Today, the tomato is grown worldwide; almost 11.1 million acres (4.5 million hectares) are planted worldwide, generating an annual yield of more than 265 billion pounds (120 million metric tons). Numerous tomato types are now produced from a wide range of cultivars that have been bred for specific properties such as flavor and shape; red varieties dominate but yellow and orange varieties are also available. Nutritionally, tomatoes are about 94 percent water and are a low-calorie food; they are rich in vitamins A and C, calcium, and fiber and are a source of the antioxidant lycopene.

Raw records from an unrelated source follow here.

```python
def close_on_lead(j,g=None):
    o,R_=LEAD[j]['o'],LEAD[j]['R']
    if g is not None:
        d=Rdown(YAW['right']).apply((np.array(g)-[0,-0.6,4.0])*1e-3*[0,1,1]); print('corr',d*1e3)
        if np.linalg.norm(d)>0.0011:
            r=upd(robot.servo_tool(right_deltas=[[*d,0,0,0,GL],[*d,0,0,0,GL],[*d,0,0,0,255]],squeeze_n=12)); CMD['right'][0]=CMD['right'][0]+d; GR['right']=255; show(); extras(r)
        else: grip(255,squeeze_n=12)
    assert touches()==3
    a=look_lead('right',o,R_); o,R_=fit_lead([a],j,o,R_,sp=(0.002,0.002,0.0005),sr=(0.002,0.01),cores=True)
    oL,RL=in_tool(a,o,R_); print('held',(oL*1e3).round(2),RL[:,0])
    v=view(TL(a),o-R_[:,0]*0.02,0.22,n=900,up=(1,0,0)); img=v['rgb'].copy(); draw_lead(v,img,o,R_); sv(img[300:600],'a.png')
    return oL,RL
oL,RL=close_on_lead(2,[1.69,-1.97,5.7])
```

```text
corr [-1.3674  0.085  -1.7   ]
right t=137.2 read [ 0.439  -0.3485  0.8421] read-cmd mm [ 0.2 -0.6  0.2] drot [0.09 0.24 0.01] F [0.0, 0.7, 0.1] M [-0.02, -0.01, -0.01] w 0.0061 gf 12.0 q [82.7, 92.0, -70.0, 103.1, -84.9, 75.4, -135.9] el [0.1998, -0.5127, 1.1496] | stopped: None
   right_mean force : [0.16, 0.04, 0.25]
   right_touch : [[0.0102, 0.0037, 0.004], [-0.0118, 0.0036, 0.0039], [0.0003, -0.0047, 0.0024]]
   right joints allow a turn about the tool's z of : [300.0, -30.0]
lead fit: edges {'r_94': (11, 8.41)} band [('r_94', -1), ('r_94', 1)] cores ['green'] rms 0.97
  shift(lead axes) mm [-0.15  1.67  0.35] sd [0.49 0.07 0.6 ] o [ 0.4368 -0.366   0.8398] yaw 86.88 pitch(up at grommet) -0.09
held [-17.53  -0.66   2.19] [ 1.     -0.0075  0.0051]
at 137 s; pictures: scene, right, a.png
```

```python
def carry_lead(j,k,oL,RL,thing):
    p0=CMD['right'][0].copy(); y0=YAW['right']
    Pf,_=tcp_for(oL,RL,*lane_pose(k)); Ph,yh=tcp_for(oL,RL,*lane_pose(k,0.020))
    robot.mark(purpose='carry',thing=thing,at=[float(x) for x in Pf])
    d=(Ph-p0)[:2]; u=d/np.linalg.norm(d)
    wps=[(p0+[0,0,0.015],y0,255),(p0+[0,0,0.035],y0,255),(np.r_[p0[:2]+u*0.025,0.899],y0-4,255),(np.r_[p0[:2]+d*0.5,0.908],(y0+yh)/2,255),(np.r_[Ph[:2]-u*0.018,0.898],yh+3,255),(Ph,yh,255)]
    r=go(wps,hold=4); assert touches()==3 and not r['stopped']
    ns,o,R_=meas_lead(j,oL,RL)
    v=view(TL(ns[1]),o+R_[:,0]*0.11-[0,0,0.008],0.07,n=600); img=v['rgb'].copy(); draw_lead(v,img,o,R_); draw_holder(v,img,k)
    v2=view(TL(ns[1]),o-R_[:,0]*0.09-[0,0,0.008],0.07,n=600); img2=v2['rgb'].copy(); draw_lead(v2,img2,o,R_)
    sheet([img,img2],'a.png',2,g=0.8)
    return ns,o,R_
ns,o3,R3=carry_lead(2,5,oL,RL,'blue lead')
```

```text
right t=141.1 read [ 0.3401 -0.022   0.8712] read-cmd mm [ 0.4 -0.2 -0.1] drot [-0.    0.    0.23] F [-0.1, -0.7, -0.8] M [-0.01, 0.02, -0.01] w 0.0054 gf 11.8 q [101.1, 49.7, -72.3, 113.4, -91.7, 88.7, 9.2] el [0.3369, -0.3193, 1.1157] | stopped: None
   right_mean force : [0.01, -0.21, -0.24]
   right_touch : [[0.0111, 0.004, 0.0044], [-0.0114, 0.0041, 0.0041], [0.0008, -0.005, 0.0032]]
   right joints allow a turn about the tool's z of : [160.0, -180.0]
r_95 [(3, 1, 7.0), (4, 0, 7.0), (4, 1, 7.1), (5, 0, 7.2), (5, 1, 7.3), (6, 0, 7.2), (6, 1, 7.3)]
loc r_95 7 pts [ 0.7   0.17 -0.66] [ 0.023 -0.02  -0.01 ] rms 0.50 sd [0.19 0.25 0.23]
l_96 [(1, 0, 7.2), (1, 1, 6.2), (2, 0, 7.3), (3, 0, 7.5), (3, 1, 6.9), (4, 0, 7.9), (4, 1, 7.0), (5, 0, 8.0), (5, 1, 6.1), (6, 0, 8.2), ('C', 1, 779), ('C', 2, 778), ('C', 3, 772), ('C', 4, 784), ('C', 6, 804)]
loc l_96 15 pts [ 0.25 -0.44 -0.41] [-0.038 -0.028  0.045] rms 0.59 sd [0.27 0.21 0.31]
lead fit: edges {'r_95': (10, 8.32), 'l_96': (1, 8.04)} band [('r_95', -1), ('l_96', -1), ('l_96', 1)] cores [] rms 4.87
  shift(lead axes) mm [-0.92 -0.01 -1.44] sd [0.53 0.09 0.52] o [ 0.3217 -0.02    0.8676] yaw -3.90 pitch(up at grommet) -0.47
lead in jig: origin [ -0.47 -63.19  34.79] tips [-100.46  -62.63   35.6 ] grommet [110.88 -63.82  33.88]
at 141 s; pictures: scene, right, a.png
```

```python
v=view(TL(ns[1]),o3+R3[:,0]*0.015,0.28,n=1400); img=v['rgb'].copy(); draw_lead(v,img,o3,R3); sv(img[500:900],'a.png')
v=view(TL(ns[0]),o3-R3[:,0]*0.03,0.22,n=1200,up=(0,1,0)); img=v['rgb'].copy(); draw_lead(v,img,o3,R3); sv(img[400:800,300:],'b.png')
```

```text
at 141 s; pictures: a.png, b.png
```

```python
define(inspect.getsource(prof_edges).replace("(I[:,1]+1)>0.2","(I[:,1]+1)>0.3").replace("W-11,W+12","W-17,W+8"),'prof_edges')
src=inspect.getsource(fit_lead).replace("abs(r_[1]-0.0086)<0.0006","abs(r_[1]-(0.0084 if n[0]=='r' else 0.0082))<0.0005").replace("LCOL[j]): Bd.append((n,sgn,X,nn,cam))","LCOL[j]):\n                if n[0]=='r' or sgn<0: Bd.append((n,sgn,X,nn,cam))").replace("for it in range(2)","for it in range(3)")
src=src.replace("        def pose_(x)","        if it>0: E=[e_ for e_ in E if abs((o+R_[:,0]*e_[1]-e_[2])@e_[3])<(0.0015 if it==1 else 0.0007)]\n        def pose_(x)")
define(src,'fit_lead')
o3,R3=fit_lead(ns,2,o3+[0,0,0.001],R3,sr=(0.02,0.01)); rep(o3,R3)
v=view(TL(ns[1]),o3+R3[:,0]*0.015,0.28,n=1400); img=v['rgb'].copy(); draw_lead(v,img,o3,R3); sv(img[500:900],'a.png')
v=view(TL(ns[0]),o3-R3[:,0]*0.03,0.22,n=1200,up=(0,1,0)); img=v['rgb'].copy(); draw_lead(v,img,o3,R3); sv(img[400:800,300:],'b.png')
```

Apart from being marketed and consumed as fresh salad or salsa ingredients, tomatoes are canned, processed to produce paste used in many prepared foods such as soups and pasta and meat sauces, and are also used to produce juice, jams, and chutneys.
The tomato made history by being the first crop plant to be modified using modern genetic engineering techniques involving the manipulation of plant deoxyribonucleic acid (DNA). It was modified to enhance flavor, which gave rise to the name Flavr Savr. It was produced in 1994 and sold to the general public in the United States and United Kingdom as tomato paste. No adverse effects of its consumption have been recorded, but lack of interest prompted its withdrawal.
Bibliography:
- Mark Harvey, Stephen Quilley, and Huw Beynon, Exploring the Tomato: Transformations of Nature, Society and Economy (Edward Elgar, 2004);
- Belinda Martineaux, First Fruit: The Creation of the Flavr Savr Tomato and the Birth of Biotech Food (McGraw-Hill, 2002);
- Judith Sumner, American Household Botany. A History of Useful Plants 1620-1900 (Timber Press, 2004).